黒坂 真

「独裁体制」の経済事象に新しい解釈を与えたい

独裁体制を存続させるための手法とは

私の研究テーマは「独裁体制」の経済理論。旧ソ連や毛沢東時代の中国、そして特に北朝鮮の独裁体制がなぜ存続してきたのかを分析しています。独裁体制下の経済には、一般の市場経済とは大きく異なる“奇妙な動き”があります。たとえば北朝鮮の人々は、マスゲームのような、独裁者の気に入る行動をして、報償を獲得しようとします。その背景となっているのが「資源配分上の利害関係」に基づく人々の合理的な行動です。資源配分上の利害関係とは、簡単にいえば「お金と物資のやり取り」です。そしてお金が手に入れば、人々は多くの消費ができ、満足を得ることができます。独裁者は共通して、そうした手法を使って体制を維持しようとするのです。


私が独裁体制に興味を持ったきっかけは、在日朝鮮人・李佑泓さんが北朝鮮の農業の実情を描いた「どん底の共和国〜北朝鮮不作の構造」(亜紀書房)を読んだことです。日本や欧米との違いを実感し、北朝鮮など発展途上国の経済を研究する重要性を強く認識しました。

研究を軸に人権活動にも貢献

独裁体制の国が公表する経済データは操作されている可能性が高いため、私は韓国や日本で暮らす脱北者たちから直接話を聞くことを重視しています。

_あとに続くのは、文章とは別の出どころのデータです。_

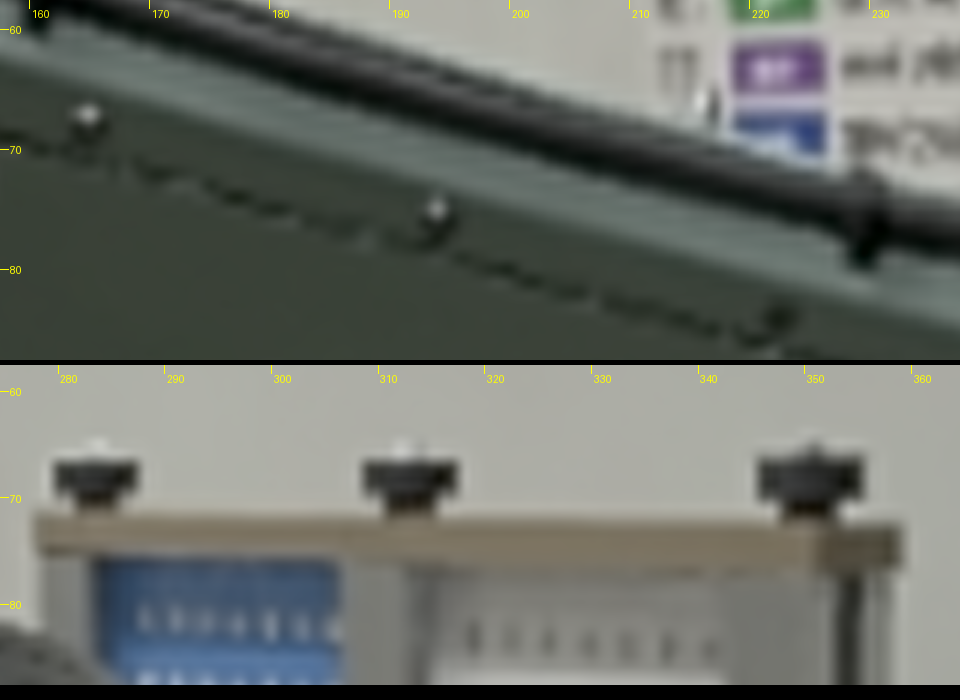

そして独裁体制における経済事象に新しい解釈を与え、独裁者や独裁体制下の人々の行動に対する理解を進めたい。それは自分たちが生きている社会や経済を見つめ直すうえでも役立つのではないかと思っています。
また、研究を軸とした学外活動として、私はアジア人権人道学会の理事を務め、拉致日本人の救出活動にも関わっています。独裁体制の国の実態を伝え、今後の展開に対する提案を行うことで、人権活動の推進に貢献したいと考えています。


授業では「マクロ経済学」を担当しています。マクロ経済学とは、わかりやすくいえば、景気が良くなったり悪くなったりする原因を考える学問。学生たちには現実の社会の動きを見ながら、常に自分の生き方と結びつける形で経済を考えてほしいと思っています。